A basement foundation counts on being buried at depths of between four and five feet to protect the footing and basement floor from freezing temperatures. Since this creates additional floor area underground, it is a natural desire to claim that space, and so born is the basement rec room.

Whether you start construction with a slab-on-grade or a foundation, in the absence of bedrock both will be resting on dirt. So one is not more 'stable' than the other, or more suceptible to frost heave than the other, if it is properly insulated around the perimeter.

In the case of a 'walk-out basement' you effectively have a slab, only with a very expensive and poorly insulated wall. Envision a slab-on-grade as a four-sided walk-out basement with much cheaper and better performing walls.

In cold climates, a slab-on-grade can easily avoid frost heave with the simple addition of skirt insulation, which protects the perimeter of the footing so that it will never be subjected to the freeze/thaw cycle, and instead remain close to the relatively constant 8 -10 degrees Celsius temperatures of the earth.

Skirt insulation around slab-on-grade construction prevents frost heave
Skirt insulation around slabs and foundations prevents concrete from freezing © CMHC

Skirt insulation is a very simple and cost-effective solution that could (and should) be applied to basement foundations as well, as it would help reduce heat loss by keeping basement walls at a much higher temperature.

In addition to significant cost savings during construction, a slab-on-grade will reduce the risk of problems caused by humidity and water infiltration, which are typical challenges faced by basements.

What's wrong with basements?

Cost - ecological and financial:

Concrete is very expensive to purchase and extremely energy intensive during manufacturing. The process of building a basement requires 3 costly visits from a team of concrete trucks; once to pour a footing, again to pour walls, and a third time to pour a basement floor. For every ton of concrete produced, one ton of greenhouse gases is released into the atmosphere.

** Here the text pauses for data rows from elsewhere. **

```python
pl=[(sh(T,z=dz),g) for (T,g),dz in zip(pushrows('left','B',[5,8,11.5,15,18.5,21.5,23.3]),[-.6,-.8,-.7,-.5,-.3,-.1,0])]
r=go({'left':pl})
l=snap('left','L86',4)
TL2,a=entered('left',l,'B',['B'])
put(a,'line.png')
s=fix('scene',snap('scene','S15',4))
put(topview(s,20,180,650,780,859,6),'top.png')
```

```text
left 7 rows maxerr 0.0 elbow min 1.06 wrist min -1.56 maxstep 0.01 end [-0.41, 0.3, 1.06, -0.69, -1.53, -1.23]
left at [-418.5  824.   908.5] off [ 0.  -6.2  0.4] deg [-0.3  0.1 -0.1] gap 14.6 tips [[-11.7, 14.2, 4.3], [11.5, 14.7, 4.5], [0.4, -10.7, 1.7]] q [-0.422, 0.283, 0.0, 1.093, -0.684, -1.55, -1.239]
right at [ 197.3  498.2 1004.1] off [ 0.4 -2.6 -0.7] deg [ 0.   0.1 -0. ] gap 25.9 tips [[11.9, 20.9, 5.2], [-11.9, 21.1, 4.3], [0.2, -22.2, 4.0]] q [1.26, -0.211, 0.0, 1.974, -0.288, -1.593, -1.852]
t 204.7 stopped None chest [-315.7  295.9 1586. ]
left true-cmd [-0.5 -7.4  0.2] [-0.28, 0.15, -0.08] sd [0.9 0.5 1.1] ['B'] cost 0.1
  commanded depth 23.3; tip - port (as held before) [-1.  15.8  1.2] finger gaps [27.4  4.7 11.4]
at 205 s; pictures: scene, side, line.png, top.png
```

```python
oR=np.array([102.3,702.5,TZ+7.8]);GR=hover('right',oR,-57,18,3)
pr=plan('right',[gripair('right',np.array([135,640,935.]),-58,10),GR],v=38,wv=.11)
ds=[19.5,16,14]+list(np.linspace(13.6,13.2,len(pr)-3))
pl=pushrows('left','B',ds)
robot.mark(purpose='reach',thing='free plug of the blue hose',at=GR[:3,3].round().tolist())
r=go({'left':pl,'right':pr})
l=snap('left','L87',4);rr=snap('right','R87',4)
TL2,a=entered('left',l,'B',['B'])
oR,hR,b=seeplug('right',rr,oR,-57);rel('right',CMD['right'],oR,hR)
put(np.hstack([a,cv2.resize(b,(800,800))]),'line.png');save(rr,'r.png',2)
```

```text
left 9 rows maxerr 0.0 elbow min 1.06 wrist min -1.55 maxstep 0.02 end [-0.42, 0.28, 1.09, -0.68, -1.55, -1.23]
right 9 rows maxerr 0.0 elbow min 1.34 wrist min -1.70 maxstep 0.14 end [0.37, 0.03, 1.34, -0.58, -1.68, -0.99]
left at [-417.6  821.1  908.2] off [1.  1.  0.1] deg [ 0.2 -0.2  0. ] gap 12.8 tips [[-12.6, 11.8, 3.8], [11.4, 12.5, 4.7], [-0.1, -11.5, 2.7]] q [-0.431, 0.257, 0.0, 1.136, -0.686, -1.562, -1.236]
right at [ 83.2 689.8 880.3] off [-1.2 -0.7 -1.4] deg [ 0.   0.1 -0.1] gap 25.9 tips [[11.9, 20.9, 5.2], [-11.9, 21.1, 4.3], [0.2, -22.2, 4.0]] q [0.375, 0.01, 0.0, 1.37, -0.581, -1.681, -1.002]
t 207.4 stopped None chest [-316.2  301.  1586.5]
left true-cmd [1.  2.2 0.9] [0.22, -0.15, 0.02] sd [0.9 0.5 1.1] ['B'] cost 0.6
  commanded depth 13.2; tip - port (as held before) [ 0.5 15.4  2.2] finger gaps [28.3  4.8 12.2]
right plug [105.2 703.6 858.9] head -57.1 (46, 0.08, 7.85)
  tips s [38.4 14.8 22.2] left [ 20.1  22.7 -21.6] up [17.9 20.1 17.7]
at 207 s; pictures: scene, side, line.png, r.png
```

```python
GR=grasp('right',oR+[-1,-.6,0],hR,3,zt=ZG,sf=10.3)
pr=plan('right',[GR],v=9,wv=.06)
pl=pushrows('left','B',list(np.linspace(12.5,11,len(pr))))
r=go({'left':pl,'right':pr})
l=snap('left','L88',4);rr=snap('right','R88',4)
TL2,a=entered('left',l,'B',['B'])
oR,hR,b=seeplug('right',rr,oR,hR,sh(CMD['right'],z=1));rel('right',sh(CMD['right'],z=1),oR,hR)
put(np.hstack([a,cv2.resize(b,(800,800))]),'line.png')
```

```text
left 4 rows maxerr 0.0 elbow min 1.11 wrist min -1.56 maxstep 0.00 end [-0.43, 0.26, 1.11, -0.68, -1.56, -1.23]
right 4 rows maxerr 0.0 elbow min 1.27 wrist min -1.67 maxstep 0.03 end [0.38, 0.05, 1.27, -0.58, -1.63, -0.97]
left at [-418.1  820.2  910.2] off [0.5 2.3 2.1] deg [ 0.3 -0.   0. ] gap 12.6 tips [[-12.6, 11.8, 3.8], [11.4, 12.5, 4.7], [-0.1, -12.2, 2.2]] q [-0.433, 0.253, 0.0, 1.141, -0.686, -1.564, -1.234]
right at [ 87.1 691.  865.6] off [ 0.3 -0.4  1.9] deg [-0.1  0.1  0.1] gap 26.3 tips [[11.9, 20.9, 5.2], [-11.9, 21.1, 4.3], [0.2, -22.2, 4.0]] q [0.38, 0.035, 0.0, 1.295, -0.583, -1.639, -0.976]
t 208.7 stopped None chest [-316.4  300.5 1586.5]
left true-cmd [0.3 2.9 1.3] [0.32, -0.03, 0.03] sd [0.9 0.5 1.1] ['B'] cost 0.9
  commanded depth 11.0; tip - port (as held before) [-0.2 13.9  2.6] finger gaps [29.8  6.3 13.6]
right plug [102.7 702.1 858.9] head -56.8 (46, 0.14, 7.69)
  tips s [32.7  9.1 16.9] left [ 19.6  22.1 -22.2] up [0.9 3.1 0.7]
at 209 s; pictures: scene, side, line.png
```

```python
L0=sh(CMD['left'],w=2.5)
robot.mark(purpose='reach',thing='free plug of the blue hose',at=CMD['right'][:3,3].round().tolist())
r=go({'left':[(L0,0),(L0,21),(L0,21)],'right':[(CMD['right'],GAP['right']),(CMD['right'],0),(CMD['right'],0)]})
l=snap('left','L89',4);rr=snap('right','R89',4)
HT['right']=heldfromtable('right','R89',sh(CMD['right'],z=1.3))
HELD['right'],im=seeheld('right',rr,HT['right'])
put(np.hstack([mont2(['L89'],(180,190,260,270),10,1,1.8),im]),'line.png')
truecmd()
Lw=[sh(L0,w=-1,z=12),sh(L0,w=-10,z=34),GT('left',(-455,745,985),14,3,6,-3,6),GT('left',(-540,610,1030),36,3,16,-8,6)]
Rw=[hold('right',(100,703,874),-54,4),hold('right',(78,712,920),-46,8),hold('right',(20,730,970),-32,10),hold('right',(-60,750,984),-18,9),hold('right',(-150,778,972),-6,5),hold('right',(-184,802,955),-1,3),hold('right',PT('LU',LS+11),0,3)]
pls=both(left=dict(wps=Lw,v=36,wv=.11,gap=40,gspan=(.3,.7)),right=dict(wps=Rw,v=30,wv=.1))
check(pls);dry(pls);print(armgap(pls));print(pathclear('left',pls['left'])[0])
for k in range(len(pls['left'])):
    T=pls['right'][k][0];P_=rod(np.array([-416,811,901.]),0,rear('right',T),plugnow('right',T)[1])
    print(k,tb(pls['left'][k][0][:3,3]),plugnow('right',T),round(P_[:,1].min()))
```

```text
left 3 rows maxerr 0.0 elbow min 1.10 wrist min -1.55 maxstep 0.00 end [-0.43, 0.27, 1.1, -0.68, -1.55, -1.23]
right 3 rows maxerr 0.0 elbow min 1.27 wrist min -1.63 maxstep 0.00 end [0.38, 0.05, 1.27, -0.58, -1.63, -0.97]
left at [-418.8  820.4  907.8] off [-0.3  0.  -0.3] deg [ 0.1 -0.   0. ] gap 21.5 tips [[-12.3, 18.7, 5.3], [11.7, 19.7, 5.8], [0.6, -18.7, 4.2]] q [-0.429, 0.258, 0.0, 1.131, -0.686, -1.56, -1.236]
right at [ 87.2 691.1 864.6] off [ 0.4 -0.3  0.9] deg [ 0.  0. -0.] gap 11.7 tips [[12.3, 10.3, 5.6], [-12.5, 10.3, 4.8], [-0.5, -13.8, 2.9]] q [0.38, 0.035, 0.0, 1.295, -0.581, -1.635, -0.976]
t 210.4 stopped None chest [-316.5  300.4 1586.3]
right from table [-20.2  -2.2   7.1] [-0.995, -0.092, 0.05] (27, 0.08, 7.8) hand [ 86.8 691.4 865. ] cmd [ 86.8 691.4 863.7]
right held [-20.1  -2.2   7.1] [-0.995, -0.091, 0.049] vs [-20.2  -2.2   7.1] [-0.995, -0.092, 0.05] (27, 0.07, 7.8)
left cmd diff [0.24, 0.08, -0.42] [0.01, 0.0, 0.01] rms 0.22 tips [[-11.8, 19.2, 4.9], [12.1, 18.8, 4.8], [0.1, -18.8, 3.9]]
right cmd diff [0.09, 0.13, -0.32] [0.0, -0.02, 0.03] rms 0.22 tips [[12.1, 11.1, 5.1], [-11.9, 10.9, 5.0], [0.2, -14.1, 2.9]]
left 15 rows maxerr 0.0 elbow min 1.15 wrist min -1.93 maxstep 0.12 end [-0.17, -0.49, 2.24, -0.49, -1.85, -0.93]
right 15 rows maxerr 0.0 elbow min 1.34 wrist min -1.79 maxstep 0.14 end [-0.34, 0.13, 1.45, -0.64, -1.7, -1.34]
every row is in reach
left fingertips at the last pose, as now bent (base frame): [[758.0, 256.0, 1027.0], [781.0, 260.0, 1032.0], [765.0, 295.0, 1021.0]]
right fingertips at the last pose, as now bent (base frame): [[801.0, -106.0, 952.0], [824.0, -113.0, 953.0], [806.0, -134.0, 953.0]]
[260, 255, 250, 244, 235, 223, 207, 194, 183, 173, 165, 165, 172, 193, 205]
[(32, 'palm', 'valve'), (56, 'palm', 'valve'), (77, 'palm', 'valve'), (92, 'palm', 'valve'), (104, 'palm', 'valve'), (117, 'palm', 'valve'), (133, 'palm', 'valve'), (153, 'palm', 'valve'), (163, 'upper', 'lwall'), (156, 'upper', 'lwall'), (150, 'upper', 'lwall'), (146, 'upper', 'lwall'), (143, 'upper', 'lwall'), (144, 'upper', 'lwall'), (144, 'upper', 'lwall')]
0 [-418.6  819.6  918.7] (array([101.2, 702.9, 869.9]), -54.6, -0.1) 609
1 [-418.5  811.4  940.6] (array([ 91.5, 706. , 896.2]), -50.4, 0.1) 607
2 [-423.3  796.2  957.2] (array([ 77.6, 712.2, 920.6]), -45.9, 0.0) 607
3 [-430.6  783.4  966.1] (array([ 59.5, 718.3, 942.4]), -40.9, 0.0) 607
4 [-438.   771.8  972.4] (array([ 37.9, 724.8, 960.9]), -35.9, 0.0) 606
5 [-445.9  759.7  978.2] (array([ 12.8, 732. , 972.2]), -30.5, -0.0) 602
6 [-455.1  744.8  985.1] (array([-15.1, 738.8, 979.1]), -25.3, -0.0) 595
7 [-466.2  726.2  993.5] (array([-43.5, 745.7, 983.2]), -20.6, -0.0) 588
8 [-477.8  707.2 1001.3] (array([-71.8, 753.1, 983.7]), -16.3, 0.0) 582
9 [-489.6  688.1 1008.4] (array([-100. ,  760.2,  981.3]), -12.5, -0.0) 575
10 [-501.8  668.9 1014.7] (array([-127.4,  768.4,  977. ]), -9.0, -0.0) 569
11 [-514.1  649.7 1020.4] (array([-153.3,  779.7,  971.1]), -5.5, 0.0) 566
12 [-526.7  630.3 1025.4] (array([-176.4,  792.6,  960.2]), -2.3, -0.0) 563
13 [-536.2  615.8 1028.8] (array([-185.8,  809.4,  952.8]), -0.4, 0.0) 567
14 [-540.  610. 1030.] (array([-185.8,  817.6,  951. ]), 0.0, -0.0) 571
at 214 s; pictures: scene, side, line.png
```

Once a basement foundation is completed, a subfloor must be built on top. This is another cost that will be incurred in order to create a surface on which living space is built, compared to a slab which is ready for construction.

* A home built on a slab-on-grade has a lower risk of flood damage, which is favourably looked upon by insurance companies and can be reflected in your premiums.

Health, durability and comfort:

Despite how common finished basements are, there is a general lack of understanding of the additional challenges posed by building underground. This can mean that in a lot of cases, the proper building techniques are not being followed, according to the principles of building science.

Mold in basement
Mold in basement © Thomas Anderson

Case in point: walls need to be able to dry in at least one direction. In a cold climate, the walls above ground should be designed to dry predominantly to the outside. But, since soil is for all intents and purposes 'water', basement walls need to dry to the inside.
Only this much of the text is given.